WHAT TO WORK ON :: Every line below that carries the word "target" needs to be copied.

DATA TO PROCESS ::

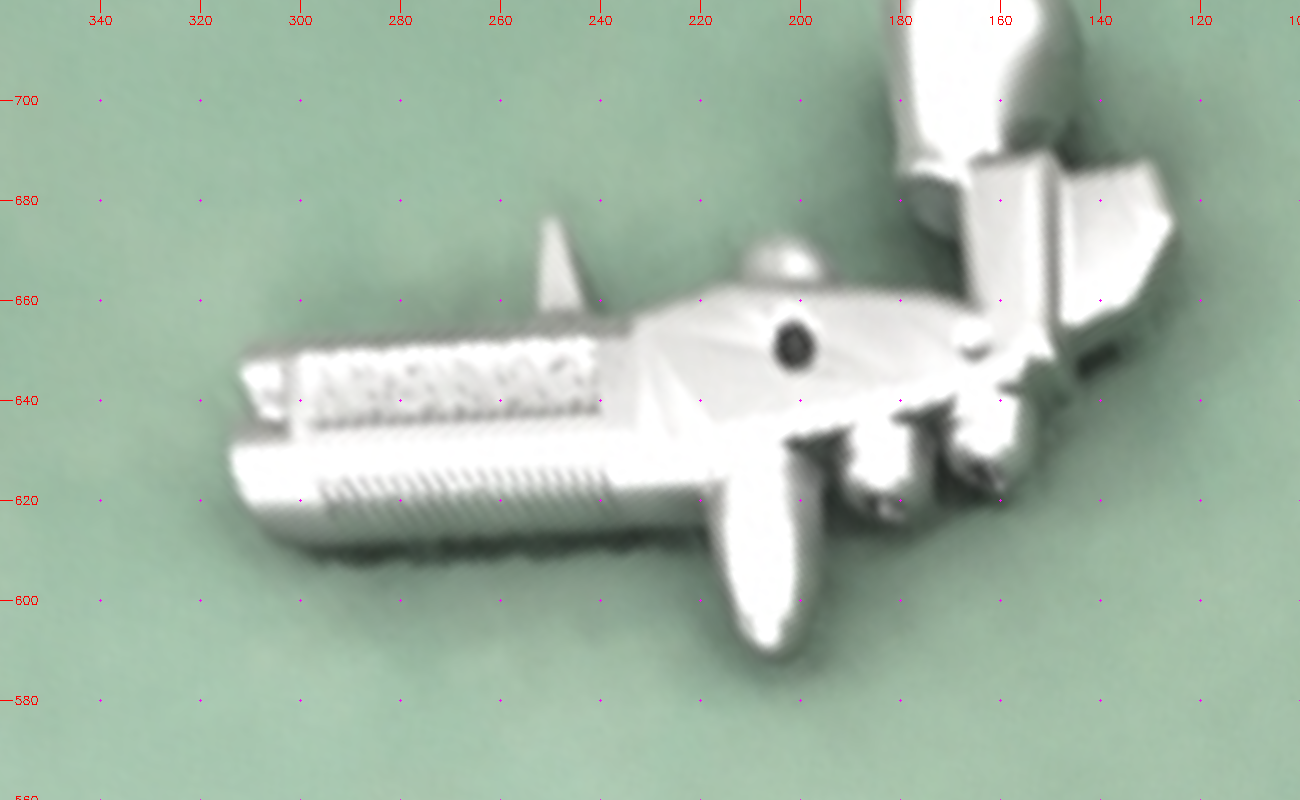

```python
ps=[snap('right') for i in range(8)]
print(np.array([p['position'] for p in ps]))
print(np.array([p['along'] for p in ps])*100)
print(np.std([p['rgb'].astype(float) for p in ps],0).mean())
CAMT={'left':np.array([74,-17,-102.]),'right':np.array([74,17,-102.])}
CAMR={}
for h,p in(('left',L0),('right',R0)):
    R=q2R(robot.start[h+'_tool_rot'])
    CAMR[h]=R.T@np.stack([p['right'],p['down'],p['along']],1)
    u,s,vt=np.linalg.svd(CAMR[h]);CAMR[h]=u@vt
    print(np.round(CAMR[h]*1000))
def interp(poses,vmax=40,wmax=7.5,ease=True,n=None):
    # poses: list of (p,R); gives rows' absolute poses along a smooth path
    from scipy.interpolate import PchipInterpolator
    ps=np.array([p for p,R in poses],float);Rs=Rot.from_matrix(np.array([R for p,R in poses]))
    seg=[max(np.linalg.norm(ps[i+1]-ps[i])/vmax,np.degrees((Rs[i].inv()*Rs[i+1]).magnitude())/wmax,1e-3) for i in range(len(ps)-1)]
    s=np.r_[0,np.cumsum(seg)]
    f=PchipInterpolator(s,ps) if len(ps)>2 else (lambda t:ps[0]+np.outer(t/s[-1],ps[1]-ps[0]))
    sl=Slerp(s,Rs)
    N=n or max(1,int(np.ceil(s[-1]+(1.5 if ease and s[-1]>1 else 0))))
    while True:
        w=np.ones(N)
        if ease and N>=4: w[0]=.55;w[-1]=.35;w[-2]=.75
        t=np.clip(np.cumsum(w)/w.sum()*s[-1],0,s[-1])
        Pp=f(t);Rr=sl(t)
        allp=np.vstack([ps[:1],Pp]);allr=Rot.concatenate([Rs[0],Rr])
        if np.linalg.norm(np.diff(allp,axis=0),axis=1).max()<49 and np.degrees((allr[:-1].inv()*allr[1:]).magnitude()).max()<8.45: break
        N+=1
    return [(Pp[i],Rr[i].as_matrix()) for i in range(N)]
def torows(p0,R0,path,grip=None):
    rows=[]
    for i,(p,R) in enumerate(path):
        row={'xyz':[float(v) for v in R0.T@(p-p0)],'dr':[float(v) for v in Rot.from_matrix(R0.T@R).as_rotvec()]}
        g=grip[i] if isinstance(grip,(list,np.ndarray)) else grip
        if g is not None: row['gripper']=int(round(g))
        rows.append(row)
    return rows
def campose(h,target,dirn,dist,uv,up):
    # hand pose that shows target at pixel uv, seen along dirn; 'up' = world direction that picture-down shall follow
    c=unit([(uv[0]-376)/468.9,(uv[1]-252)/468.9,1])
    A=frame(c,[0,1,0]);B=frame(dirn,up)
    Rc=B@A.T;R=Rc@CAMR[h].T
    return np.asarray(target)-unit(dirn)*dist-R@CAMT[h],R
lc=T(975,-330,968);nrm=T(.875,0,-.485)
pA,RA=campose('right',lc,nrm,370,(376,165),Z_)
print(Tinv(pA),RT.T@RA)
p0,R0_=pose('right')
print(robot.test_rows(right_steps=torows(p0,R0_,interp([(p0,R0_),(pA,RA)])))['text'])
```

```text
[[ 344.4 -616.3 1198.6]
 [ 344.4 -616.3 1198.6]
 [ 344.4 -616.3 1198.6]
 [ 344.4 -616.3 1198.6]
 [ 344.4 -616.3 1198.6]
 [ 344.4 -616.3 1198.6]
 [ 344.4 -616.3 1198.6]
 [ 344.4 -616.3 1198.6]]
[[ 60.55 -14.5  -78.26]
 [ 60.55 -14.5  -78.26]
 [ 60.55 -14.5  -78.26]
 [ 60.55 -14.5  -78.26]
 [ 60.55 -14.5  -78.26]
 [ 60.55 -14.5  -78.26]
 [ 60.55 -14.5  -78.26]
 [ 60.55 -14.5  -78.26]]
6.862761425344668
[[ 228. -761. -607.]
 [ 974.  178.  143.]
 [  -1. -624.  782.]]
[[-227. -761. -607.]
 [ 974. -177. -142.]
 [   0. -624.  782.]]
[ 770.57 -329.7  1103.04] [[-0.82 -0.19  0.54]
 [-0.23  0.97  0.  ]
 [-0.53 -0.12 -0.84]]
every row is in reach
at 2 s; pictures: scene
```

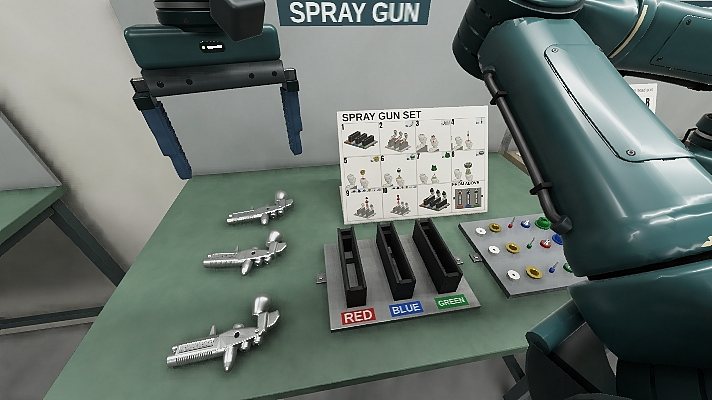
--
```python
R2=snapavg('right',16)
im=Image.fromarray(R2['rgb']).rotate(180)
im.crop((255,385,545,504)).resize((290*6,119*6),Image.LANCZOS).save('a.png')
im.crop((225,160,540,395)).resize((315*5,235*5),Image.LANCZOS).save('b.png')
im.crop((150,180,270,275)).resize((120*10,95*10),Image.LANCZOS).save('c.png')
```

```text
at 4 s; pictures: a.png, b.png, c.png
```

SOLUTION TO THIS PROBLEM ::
def campose(h,target,dirn,dist,uv,up):
    # hand pose that shows target at pixel uv, seen along dirn; 'up' = world direction that picture-down shall follow
    return np.asarray(target)-unit(dirn)*dist-R@CAMT[h],R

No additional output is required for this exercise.